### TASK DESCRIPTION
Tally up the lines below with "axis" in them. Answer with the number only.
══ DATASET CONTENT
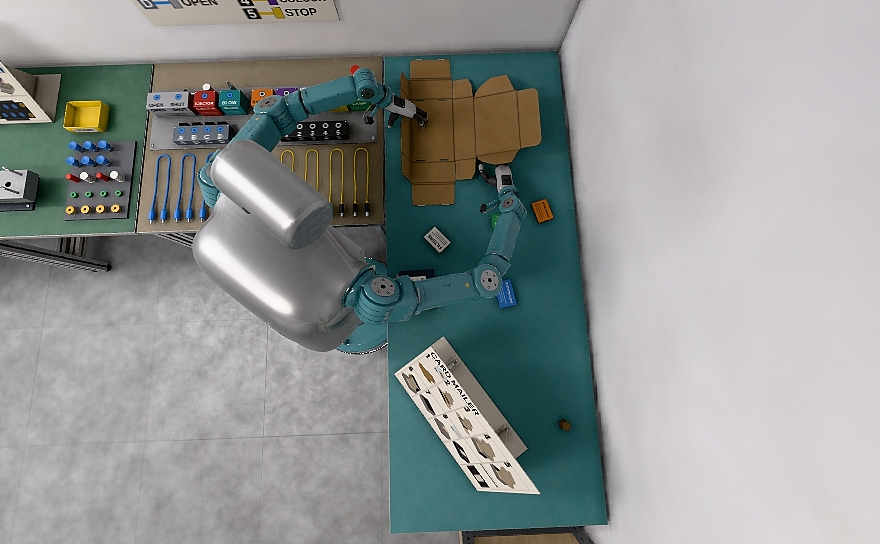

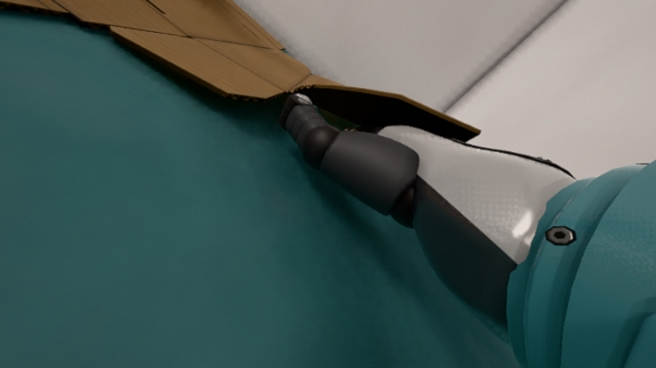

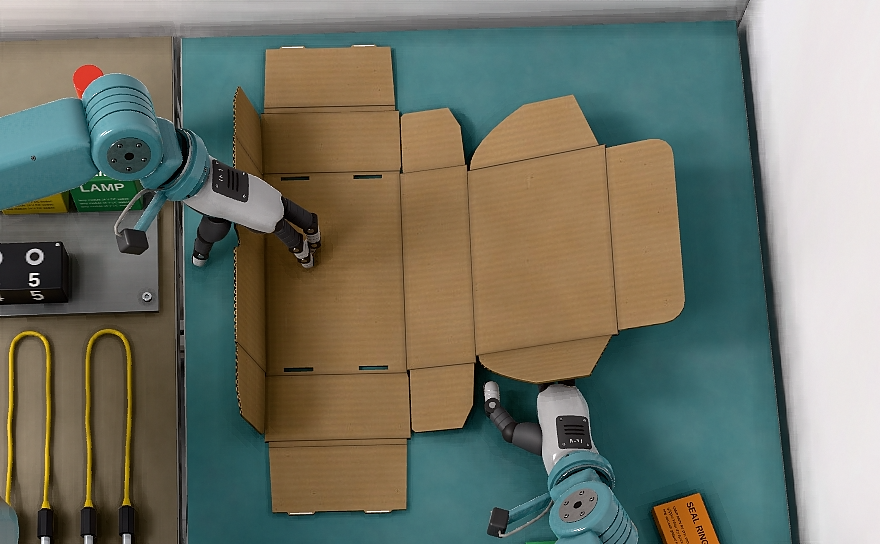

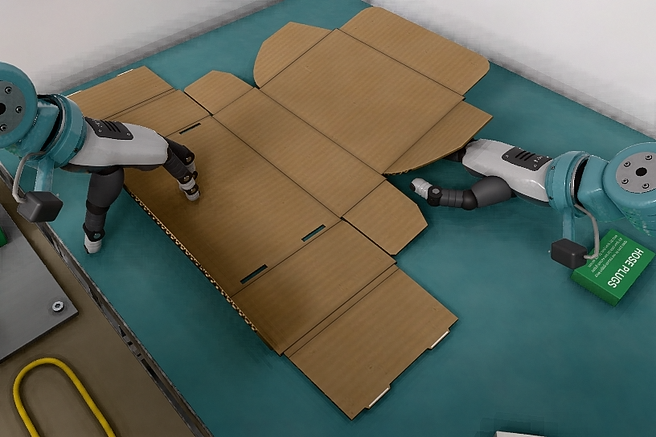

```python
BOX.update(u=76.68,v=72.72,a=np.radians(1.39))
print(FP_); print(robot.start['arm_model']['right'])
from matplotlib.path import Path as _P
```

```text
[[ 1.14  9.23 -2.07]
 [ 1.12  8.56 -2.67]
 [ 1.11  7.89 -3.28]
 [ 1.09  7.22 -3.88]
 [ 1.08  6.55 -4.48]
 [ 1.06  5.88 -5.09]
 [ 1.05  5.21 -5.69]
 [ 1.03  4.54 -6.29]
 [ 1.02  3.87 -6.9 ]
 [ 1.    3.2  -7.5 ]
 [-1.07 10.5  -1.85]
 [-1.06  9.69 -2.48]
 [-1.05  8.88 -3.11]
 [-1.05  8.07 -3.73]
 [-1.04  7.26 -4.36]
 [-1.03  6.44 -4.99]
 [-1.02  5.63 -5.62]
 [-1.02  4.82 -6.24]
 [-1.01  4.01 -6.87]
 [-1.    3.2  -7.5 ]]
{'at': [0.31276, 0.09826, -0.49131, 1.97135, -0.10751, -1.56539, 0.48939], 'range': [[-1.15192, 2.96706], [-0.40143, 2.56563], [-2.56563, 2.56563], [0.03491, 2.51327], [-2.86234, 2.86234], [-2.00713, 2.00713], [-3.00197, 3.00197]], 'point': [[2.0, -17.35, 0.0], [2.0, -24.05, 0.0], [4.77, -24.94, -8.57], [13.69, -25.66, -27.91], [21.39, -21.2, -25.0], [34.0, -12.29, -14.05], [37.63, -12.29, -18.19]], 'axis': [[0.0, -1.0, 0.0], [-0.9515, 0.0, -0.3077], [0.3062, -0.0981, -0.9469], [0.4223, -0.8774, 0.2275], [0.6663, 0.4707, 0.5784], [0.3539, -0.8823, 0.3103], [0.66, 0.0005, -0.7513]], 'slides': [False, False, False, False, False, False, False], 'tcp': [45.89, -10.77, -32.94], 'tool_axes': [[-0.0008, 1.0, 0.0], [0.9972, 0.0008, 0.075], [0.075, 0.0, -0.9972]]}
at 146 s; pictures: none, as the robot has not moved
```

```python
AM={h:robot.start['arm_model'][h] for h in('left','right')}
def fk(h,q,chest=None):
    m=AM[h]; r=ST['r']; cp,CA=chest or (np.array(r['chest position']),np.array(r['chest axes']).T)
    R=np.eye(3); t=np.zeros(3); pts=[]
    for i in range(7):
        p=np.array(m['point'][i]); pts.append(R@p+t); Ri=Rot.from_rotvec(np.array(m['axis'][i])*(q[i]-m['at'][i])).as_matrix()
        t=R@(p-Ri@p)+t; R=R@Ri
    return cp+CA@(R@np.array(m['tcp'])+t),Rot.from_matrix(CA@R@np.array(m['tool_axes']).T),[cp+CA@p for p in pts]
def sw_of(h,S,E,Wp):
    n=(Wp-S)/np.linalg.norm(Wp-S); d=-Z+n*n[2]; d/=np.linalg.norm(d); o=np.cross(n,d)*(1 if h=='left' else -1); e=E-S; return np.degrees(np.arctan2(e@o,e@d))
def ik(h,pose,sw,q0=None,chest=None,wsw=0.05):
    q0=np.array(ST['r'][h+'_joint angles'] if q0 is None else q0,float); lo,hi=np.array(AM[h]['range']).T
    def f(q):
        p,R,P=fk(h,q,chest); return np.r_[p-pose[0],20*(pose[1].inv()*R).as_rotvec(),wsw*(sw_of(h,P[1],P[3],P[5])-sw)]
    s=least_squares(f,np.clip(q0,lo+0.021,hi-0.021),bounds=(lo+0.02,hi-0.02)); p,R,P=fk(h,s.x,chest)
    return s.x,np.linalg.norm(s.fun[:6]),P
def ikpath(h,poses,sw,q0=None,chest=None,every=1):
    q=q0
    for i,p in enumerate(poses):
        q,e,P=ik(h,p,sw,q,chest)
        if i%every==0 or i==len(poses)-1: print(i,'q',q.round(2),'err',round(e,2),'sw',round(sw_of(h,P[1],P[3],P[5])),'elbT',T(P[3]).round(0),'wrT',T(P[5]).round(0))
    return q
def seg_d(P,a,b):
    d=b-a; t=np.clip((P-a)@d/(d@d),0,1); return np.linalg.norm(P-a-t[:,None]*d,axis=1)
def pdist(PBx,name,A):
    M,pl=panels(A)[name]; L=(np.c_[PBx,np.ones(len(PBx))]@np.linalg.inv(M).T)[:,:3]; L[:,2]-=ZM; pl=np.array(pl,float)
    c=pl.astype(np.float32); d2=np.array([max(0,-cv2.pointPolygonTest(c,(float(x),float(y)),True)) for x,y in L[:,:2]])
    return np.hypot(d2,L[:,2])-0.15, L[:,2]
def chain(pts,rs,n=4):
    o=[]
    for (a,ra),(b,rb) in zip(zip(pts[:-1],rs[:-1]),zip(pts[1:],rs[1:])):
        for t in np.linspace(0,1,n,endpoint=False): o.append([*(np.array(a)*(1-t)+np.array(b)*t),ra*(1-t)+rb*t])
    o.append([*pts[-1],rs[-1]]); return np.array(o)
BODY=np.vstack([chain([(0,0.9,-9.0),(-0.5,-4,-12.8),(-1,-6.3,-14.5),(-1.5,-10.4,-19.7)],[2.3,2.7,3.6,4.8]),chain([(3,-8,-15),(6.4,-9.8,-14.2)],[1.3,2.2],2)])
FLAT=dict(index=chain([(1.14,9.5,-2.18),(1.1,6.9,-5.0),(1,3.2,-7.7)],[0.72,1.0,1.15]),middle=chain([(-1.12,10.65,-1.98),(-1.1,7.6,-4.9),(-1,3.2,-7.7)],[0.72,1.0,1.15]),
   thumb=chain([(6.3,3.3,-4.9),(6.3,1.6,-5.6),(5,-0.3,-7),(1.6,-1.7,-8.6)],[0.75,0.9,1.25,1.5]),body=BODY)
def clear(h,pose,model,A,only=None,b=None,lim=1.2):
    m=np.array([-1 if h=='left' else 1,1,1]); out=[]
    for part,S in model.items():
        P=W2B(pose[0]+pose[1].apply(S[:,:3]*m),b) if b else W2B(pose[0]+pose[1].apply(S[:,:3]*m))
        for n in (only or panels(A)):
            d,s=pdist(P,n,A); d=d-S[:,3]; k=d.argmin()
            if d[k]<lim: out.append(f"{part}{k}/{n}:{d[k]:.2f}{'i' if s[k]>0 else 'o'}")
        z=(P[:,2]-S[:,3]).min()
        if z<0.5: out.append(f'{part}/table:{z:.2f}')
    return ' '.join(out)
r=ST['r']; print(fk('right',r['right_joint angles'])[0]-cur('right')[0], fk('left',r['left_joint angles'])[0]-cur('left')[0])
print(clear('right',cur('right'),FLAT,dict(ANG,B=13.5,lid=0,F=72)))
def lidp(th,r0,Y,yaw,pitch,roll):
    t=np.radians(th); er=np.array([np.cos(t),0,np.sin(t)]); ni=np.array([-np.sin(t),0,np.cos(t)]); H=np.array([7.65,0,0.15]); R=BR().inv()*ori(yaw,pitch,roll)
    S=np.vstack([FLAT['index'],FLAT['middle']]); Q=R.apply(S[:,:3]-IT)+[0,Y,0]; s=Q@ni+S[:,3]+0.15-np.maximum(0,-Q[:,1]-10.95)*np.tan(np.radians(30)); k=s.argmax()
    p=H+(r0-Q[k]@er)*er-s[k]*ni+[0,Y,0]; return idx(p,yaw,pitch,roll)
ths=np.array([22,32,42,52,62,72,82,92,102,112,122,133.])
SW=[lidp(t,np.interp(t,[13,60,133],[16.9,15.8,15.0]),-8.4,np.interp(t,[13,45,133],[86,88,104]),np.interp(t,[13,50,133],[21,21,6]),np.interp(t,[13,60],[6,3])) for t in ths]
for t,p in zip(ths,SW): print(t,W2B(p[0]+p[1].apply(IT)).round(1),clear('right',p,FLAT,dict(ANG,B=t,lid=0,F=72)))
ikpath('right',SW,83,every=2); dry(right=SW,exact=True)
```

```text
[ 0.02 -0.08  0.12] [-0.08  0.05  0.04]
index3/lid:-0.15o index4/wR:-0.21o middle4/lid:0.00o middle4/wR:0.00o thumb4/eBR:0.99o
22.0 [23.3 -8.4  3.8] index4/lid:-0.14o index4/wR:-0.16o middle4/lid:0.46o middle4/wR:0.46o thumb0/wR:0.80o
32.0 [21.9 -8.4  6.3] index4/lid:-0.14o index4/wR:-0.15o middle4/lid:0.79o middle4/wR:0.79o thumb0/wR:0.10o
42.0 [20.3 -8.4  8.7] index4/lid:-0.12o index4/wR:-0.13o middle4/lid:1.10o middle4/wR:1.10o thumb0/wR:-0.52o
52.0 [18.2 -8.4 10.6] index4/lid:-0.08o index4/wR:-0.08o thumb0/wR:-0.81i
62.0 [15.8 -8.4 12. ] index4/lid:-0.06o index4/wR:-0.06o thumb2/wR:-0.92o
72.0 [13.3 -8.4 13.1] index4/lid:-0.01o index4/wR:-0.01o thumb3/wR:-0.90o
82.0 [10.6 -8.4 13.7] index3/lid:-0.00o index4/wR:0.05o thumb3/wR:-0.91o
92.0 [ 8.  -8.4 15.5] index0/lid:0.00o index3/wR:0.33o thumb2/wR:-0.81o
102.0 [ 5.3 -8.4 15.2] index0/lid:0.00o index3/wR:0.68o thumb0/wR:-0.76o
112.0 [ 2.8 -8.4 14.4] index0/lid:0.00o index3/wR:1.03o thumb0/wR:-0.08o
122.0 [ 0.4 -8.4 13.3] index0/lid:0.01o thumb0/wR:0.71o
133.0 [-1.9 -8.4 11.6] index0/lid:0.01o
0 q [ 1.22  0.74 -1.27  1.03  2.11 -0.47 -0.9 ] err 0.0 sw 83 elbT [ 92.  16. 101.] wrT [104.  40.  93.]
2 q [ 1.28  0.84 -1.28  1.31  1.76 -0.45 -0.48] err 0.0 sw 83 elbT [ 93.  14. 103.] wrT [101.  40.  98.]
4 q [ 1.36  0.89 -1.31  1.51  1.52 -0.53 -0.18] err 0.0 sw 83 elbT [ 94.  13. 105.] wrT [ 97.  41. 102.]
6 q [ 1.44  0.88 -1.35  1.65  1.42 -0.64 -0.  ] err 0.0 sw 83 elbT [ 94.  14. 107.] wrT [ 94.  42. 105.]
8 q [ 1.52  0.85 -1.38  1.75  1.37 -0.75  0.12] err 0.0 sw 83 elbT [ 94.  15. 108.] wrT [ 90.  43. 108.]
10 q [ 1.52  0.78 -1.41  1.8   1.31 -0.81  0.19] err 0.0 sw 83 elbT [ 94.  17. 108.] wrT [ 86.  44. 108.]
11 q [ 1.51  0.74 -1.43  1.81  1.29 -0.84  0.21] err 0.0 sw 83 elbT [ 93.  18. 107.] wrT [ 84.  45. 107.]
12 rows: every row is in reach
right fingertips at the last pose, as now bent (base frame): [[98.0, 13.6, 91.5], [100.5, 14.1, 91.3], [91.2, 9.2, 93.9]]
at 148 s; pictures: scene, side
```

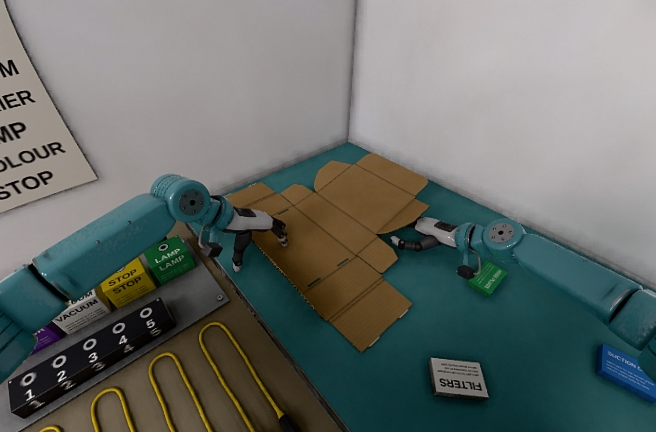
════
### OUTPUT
3